I always like to surround myself with happy, positive people – I have enough pragmatism for us all! – you should see the people I work with – it’s like one big happy convention everyday at work.  Which is great for pick-me-ups, not so great if you’re just having a bad day and need to punch someone!  It’s not say everyone is happy, every second, but I think when you search out happy people, for the most part – they are usually happy.  I going to list 12 things that Happy HR People do more than non-Happy HR People – see if you see yourself in any of these –

1. Express Gratitude – When I let someone know how truly thankful I am for what they do, or did, it makes me feel happy, and I’m sure it makes them feel happy.

2. Cultivate Optimism – I start everyday truly believing I can accomplish anything I set out to today.  Not in a naive way, but in a way where I don’t feel anyone is going to put up a roadblock in front of me – except myself.

3. Avoid over-thinking and Social comparisons – I know so many people that struggle with this one.  I’m truly one of those people who feel so happy and excited for others when they find success.  I always think that they finding success will have a positive impact to me finding success – so let’s just all be successful together! To many people think the opposite.

4. Practice Acts of Kindness – Just yesterday I almost let someone cut in front of me in traffic! Oh wait, that probably doesn’t meet this criteria!  So, I struggle with this – I like to think I’m a kind person, but I see so many people who are so much more kind than I am – I know I can do better!

5. Nurture Social Relationships – This is why I love HR!  We are put into a position within our organizations where this is/should be the majority of our job description.  We get to build relationships everyday, and we are getting paid to do it – isn’t that wonderful?!

6. Develop a Strategy for Coping – I’m a move forward person – this isn’t to say I’m going to forget about what just happened – I learn from it – but I move forward.  My organization needs me to do this – you take a step back on a Monday – it’s my job on Tuesday to take a step forward – not stand around and laminate about Monday. That’s how I cope.

7. Learn To Forgive – I think my wife would say this is by far my greatest strength – I Forgive – don’t hold grudges. It’s just not something I want to carry around – there is too much great stuff in my life not to forgive and move on.  Again, I don’t want to confuse forgiving someone vs. forgetting what someone did – I can move forward, but it just not might be as it was before – that life.  But I won’t be carrying around your issues anymore!

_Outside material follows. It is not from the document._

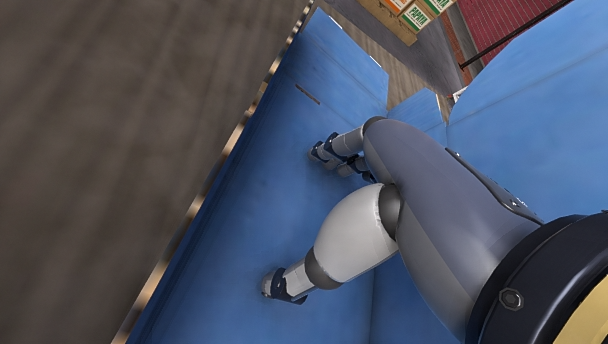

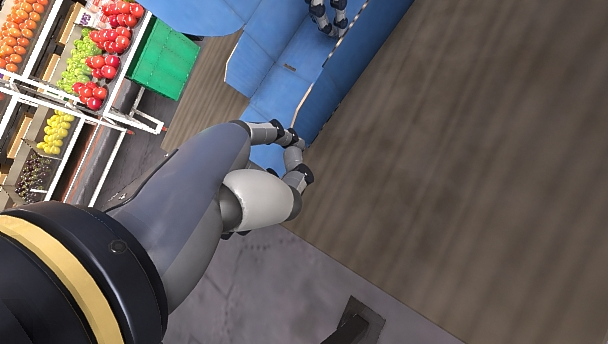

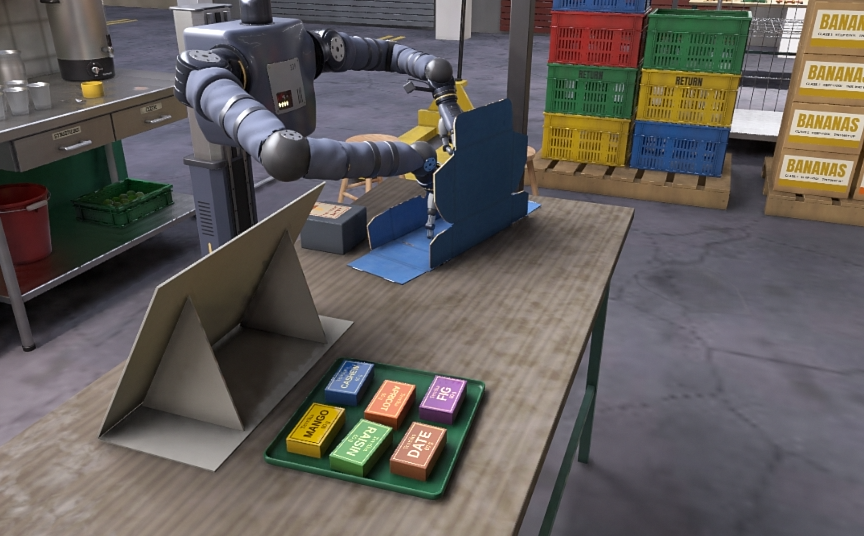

8. Increase Flow Experiences – Flow is a state in which it feels like time stands still.  Watching my sons play sports, listening to my son read aloud to me, laughing with my wife as we sleep in on a Sunday morning, hearing my sons laugh as they tickle each other.  In the end of life – you will never feel like you had too many of these experiences – you will definitely feel like you had to many “work” experiences.

9. Savor Life’s Joys – I love lying in bed, with the windows open and listening to it rain.  Sitting on a perfectly still, calm lake and seeing the ripples of the water.  Watching my sons concentrate when they are writing or doing art and seeing their tongue move around in their mouth, without them knowing they are doing it.  And Diet Mt. Dew – that’s pretty good to!

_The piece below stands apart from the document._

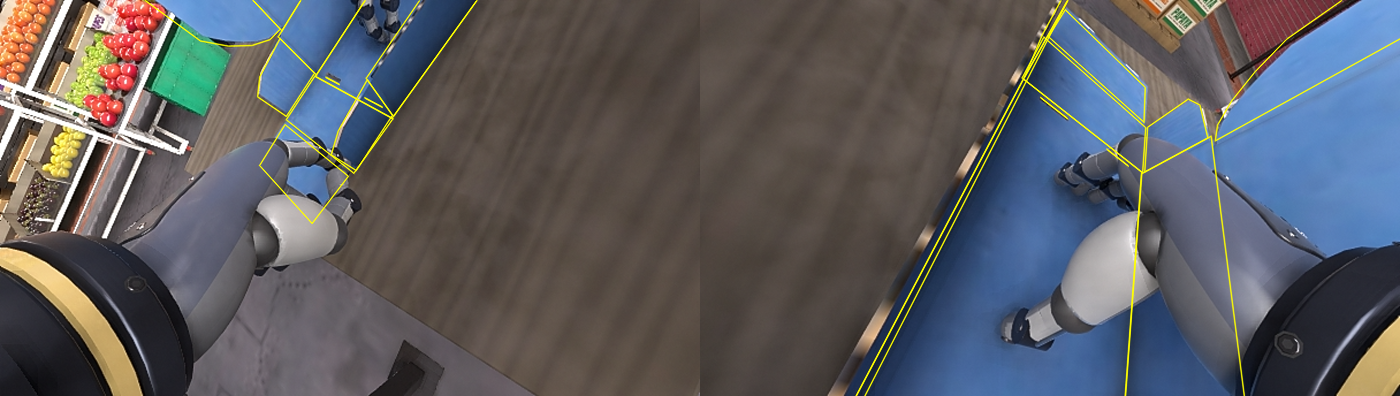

10. Commit to Your Goals – Have you talked to someone recently who set out to run a marathon or lose so much weight – and they did it!?  Talk about happy!  Committing to, and reaching your goals drives happiness beyond that which you can imagine.

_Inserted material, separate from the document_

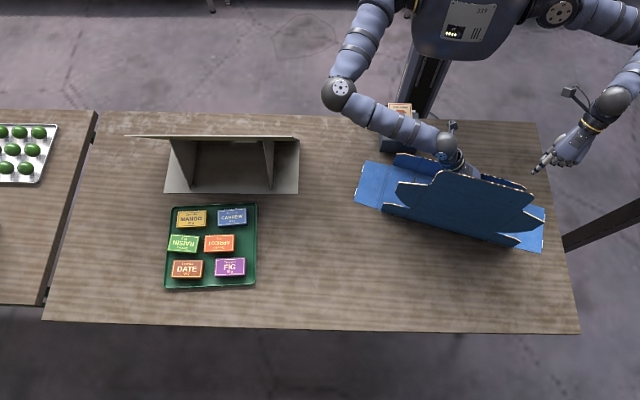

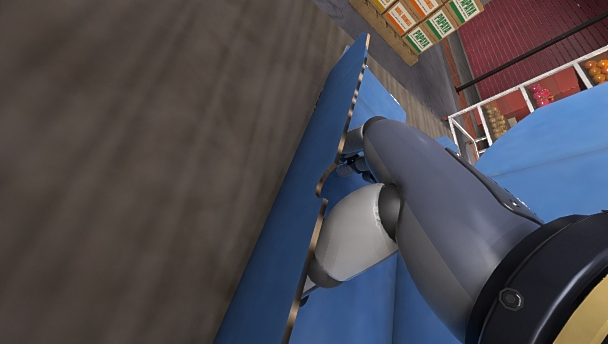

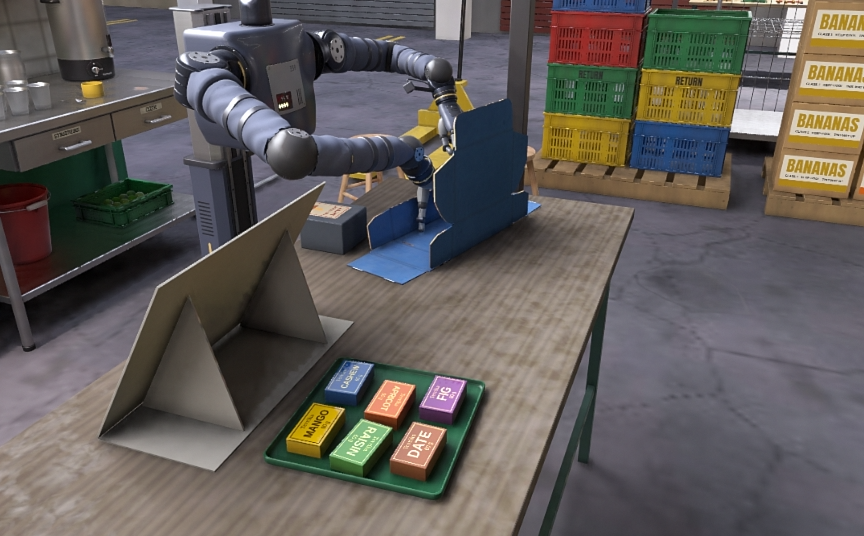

11. Practice Spirituality –  I’m not a church goer, but I know there are forces in life bigger than myself.  Being able to understand we are just one small little piece of what’s really going on, helps put life into perspective.

12. Take Care of Your Body – It’s crucial to your well being – and I know most of us can do much better than we do – but don’t ever underestimate how important this is to the over scheme of your happiness.  Energy is such a critical part of maintaining long-term happiness, and picking yourself up when we hit rough patches.  It’s just that they keep making these stupid restaurants that prepare such wonderful food! 😉

(adapted from 12 Things Happy People Do Differently – by Jacob Soko)

 

 

To Haze or Not to Haze at Work

If you follow sports, especially NFL football, you haven’t been able to get away from the nonstop coverage of the hazing issue that took place with the Miami Dolphins between two of their offensive lineman. Long story short, veteran offensive lineman, who is white, decides rookie offensive lineman, who is black, isn’t being man enough (whatever that means).  So, veteran begins hazing him to get him tougher by leaving racist voice mails, threatening the rookie’s family, trying to force him to pay for $30,000 dinners.  This Miami Dolphin veteran feels this is normal NFL rookie hazing behavior, which usually includes carrying a veteran’s luggage at away games, carrying shoulder pads off practice field, maybe buying some donuts for morning meetings, or picking up some pizzas for lunch.  The rookie he decided to haze was a Stanford graduate, with parents who are Harvard graduates. Where do you think this is going?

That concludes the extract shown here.